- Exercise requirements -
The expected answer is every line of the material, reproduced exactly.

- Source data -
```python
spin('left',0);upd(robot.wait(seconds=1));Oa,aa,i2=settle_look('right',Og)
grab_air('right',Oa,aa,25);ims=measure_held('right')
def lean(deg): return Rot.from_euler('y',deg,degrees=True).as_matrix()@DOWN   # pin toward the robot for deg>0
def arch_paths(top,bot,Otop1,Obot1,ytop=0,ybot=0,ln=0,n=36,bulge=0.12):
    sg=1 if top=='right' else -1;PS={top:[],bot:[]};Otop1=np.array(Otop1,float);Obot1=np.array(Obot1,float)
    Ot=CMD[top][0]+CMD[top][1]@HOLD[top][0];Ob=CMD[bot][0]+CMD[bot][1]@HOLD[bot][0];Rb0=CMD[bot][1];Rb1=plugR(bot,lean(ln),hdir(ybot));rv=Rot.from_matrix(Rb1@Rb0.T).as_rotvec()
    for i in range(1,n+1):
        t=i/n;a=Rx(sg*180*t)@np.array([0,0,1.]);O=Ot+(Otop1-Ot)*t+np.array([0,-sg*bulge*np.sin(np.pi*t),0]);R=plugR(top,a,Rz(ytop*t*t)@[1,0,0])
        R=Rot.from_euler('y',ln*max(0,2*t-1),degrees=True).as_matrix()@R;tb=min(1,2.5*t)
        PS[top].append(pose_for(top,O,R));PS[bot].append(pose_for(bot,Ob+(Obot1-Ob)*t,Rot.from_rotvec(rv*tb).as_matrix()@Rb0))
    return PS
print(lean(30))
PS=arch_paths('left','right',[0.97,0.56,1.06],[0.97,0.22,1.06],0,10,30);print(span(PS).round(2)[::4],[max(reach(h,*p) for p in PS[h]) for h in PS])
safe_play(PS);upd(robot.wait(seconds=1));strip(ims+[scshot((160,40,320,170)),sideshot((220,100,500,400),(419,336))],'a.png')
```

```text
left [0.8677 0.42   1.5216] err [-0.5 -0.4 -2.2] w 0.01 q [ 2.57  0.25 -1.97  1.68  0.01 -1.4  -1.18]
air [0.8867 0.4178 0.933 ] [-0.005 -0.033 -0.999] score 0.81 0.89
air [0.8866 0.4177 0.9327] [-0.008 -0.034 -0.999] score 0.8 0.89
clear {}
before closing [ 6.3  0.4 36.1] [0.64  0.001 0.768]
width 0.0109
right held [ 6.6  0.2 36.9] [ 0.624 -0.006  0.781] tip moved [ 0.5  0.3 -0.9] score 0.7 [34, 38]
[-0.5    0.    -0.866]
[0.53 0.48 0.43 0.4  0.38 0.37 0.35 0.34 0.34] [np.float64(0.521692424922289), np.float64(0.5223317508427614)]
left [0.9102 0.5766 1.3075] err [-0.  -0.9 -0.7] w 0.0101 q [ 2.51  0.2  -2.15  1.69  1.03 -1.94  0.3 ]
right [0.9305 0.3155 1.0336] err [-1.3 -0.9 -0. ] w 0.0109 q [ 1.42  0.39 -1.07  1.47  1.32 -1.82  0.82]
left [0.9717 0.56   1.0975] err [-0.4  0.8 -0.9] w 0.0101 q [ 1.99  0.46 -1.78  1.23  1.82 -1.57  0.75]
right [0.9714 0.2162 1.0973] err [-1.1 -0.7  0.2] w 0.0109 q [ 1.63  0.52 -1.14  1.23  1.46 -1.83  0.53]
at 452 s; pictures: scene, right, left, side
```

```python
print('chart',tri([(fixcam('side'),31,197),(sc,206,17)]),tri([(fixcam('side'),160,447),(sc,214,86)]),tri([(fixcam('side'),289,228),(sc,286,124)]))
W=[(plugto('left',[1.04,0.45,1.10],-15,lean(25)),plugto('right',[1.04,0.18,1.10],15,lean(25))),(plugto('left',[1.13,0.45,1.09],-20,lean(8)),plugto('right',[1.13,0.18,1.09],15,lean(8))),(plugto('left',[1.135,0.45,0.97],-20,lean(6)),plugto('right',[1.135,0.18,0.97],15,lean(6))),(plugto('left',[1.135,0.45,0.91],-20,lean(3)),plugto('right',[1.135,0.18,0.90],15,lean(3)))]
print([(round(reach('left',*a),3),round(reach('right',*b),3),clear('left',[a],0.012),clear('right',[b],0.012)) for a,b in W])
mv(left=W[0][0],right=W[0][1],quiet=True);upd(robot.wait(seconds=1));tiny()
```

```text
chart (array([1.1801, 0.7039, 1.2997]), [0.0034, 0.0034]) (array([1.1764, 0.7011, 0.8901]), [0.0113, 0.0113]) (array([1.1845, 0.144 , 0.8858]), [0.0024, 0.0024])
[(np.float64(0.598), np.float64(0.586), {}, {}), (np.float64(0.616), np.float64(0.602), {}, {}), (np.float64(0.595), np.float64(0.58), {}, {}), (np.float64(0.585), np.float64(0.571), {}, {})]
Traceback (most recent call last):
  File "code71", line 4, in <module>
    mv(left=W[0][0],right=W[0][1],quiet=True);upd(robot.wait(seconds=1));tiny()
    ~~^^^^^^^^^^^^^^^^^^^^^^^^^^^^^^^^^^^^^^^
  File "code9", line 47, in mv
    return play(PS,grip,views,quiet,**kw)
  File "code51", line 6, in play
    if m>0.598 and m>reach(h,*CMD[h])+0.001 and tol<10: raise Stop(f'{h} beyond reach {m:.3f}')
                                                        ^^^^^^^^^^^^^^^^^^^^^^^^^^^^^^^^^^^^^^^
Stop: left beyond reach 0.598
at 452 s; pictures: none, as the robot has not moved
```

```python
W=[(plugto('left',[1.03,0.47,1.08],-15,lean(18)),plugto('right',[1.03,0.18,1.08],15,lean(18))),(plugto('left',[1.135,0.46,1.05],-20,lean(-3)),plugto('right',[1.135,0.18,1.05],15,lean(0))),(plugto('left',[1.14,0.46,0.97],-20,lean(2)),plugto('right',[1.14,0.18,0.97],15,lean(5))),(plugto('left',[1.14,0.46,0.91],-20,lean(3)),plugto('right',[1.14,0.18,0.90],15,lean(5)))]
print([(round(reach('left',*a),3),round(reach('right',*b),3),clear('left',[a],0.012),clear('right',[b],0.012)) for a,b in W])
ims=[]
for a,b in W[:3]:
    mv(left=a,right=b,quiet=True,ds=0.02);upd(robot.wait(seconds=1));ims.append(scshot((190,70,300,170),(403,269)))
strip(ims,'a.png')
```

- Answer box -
```python
spin('left',0);upd(robot.wait(seconds=1));Oa,aa,i2=settle_look('right',Og)
grab_air('right',Oa,aa,25);ims=measure_held('right')
def lean(deg): return Rot.from_euler('y',deg,degrees=True).as_matrix()@DOWN   # pin toward the robot for deg>0
def arch_paths(top,bot,Otop1,Obot1,ytop=0,ybot=0,ln=0,n=36,bulge=0.12):
    sg=1 if top=='right' else -1;PS={top:[],bot:[]};Otop1=np.array(Otop1,float);Obot1=np.array(Obot1,float)
    Ot=CMD[top][0]+CMD[top][1]@HOLD[top][0];Ob=CMD[bot][0]+CMD[bot][1]@HOLD[bot][0];Rb0=CMD[bot][1];Rb1=plugR(bot,lean(ln),hdir(ybot));rv=Rot.from_matrix(Rb1@Rb0.T).as_rotvec()
    for i in range(1,n+1):
        t=i/n;a=Rx(sg*180*t)@np.array([0,0,1.]);O=Ot+(Otop1-Ot)*t+np.array([0,-sg*bulge*np.sin(np.pi*t),0]);R=plugR(top,a,Rz(ytop*t*t)@[1,0,0])
        R=Rot.from_euler('y',ln*max(0,2*t-1),degrees=True).as_matrix()@R;tb=min(1,2.5*t)
        PS[top].append(pose_for(top,O,R));PS[bot].append(pose_for(bot,Ob+(Obot1-Ob)*t,Rot.from_rotvec(rv*tb).as_matrix()@Rb0))
    return PS
print(lean(30))
PS=arch_paths('left','right',[0.97,0.56,1.06],[0.97,0.22,1.06],0,10,30);print(span(PS).round(2)[::4],[max(reach(h,*p) for p in PS[h]) for h in PS])
safe_play(PS);upd(robot.wait(seconds=1));strip(ims+[scshot((160,40,320,170)),sideshot((220,100,500,400),(419,336))],'a.png')
```

```text
left [0.8677 0.42   1.5216] err [-0.5 -0.4 -2.2] w 0.01 q [ 2.57  0.25 -1.97  1.68  0.01 -1.4  -1.18]
air [0.8867 0.4178 0.933 ] [-0.005 -0.033 -0.999] score 0.81 0.89
air [0.8866 0.4177 0.9327] [-0.008 -0.034 -0.999] score 0.8 0.89
clear {}
before closing [ 6.3  0.4 36.1] [0.64  0.001 0.768]
width 0.0109
right held [ 6.6  0.2 36.9] [ 0.624 -0.006  0.781] tip moved [ 0.5  0.3 -0.9] score 0.7 [34, 38]
[-0.5    0.    -0.866]
[0.53 0.48 0.43 0.4  0.38 0.37 0.35 0.34 0.34] [np.float64(0.521692424922289), np.float64(0.5223317508427614)]
left [0.9102 0.5766 1.3075] err [-0.  -0.9 -0.7] w 0.0101 q [ 2.51  0.2  -2.15  1.69  1.03 -1.94  0.3 ]
right [0.9305 0.3155 1.0336] err [-1.3 -0.9 -0. ] w 0.0109 q [ 1.42  0.39 -1.07  1.47  1.32 -1.82  0.82]
left [0.9717 0.56   1.0975] err [-0.4  0.8 -0.9] w 0.0101 q [ 1.99  0.46 -1.78  1.23  1.82 -1.57  0.75]
right [0.9714 0.2162 1.0973] err [-1.1 -0.7  0.2] w 0.0109 q [ 1.63  0.52 -1.14  1.23  1.46 -1.83  0.53]
at 452 s; pictures: scene, right, left, side
```

```python
print('chart',tri([(fixcam('side'),31,197),(sc,206,17)]),tri([(fixcam('side'),160,447),(sc,214,86)]),tri([(fixcam('side'),289,228),(sc,286,124)]))
W=[(plugto('left',[1.04,0.45,1.10],-15,lean(25)),plugto('right',[1.04,0.18,1.10],15,lean(25))),(plugto('left',[1.13,0.45,1.09],-20,lean(8)),plugto('right',[1.13,0.18,1.09],15,lean(8))),(plugto('left',[1.135,0.45,0.97],-20,lean(6)),plugto('right',[1.135,0.18,0.97],15,lean(6))),(plugto('left',[1.135,0.45,0.91],-20,lean(3)),plugto('right',[1.135,0.18,0.90],15,lean(3)))]
print([(round(reach('left',*a),3),round(reach('right',*b),3),clear('left',[a],0.012),clear('right',[b],0.012)) for a,b in W])
mv(left=W[0][0],right=W[0][1],quiet=True);upd(robot.wait(seconds=1));tiny()
```

```text
chart (array([1.1801, 0.7039, 1.2997]), [0.0034, 0.0034]) (array([1.1764, 0.7011, 0.8901]), [0.0113, 0.0113]) (array([1.1845, 0.144 , 0.8858]), [0.0024, 0.0024])
[(np.float64(0.598), np.float64(0.586), {}, {}), (np.float64(0.616), np.float64(0.602), {}, {}), (np.float64(0.595), np.float64(0.58), {}, {}), (np.float64(0.585), np.float64(0.571), {}, {})]
Traceback (most recent call last):
  File "code71", line 4, in <module>
    mv(left=W[0][0],right=W[0][1],quiet=True);upd(robot.wait(seconds=1));tiny()
    ~~^^^^^^^^^^^^^^^^^^^^^^^^^^^^^^^^^^^^^^^
  File "code9", line 47, in mv
    return play(PS,grip,views,quiet,**kw)
  File "code51", line 6, in play
    if m>0.598 and m>reach(h,*CMD[h])+0.001 and tol<10: raise Stop(f'{h} beyond reach {m:.3f}')
                                                        ^^^^^^^^^^^^^^^^^^^^^^^^^^^^^^^^^^^^^^^
Stop: left beyond reach 0.598
at 452 s; pictures: none, as the robot has not moved
```

```python
W=[(plugto('left',[1.03,0.47,1.08],-15,lean(18)),plugto('right',[1.03,0.18,1.08],15,lean(18))),(plugto('left',[1.135,0.46,1.05],-20,lean(-3)),plugto('right',[1.135,0.18,1.05],15,lean(0))),(plugto('left',[1.14,0.46,0.97],-20,lean(2)),plugto('right',[1.14,0.18,0.97],15,lean(5))),(plugto('left',[1.14,0.46,0.91],-20,lean(3)),plugto('right',[1.14,0.18,0.90],15,lean(5)))]
print([(round(reach('left',*a),3),round(reach('right',*b),3),clear('left',[a],0.012),clear('right',[b],0.012)) for a,b in W])
ims=[]
for a,b in W[:3]:
    mv(left=a,right=b,quiet=True,ds=0.02);upd(robot.wait(seconds=1));ims.append(scshot((190,70,300,170),(403,269)))
strip(ims,'a.png')
```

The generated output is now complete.